Processors

Parsing and normalizing data

Operational Insight makes use of Logstash framework in its data pipeline for log event processing. Logstash supports a pluggable pipeline architecture. It accepts inputs from a variety of sources, parses and transforms the data using user defined rules, and writes out the parsed data to an Elasticsearch cluster. Logstash provides rich capabilities for processing and transforming logs as well as other forms of data. It supports a large and extensible array of input, filter, and output plugins and codecs, allowing any type of event to be enriched and transformed as part of the ingestion process.

Log Event Processing Pipeline

The event processing pipeline has three stages: inputs → filters → outputs. Inputs generate events, filters modify them, and outputs ship them elsewhere. Inputs and outputs support codecs that can be used to encode or decode the data as it enters or exits the pipeline without having to use a separate filter.

Inputs

Inputs are used to get data into the pipeline. Some commonly-used inputs are:

  • file: read from a file on the filesystem, much like the UNIX command “tail -0F”.

  • syslog: listens on the well-known port 514 for syslog messages in the RFC3164 format.
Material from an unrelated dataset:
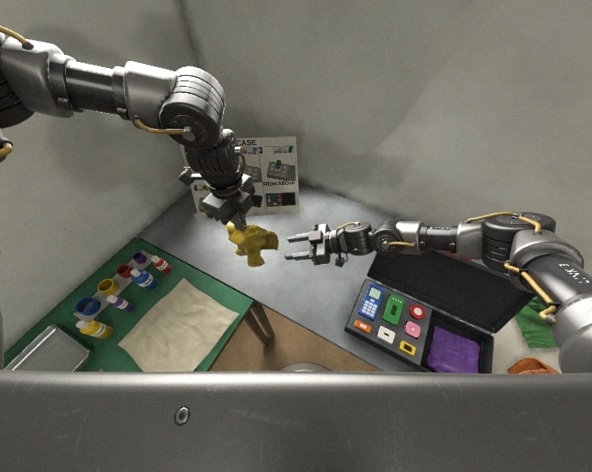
  • beats: processes events sent by filerelay and other metric beats.

Filters

Filters are intermediary processing stage in the pipeline. They can be combined with conditional logic to perform an action on an event if it meets certain criteria. Some examples include:

  • grok: parse and structure arbitrary text. Use to parse unstructured log data into something structured which can be queried

  • mutate: perform general transformations on event fields. Rename, remove, replace, and modify fields in the events.
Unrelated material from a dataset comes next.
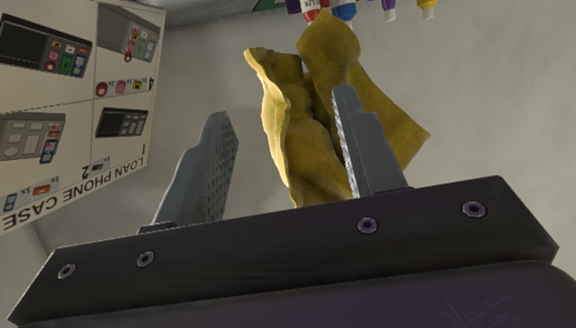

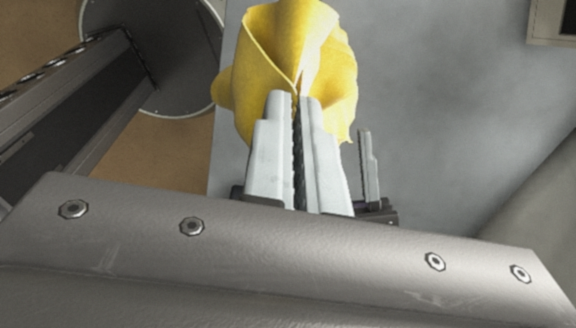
  • drop: drop an event completely

  • clone: make a copy of an event, possibly adding or removing fields.

Outputs

Outputs form the final phase of the pipeline. An event can pass through multiple outputs, but once all output processing is complete, the event has finished its execution. Some common outputs are:

  • Elasticsearch: send event data to Elasticsearch.
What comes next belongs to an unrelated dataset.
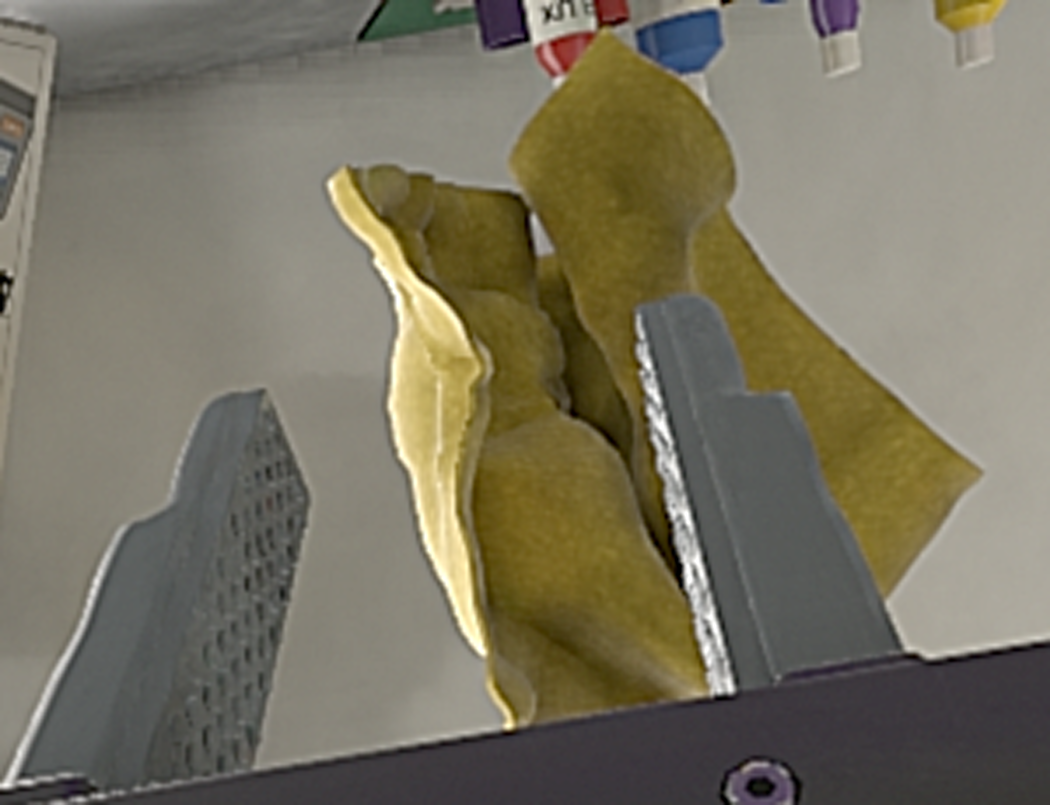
  • File: write event data to a file on disk.

Codecs

Codecs are stream filters that can operate as part of an input or output. Codecs enable easy separation of the transport of messages from the serialization process. Popular codecs include json, multiline, and plain (text).

  • json: encode or decode data in the JSON format.

  • multiline: merge multiple-line text events such as java exception and stack-trace messages into a single event.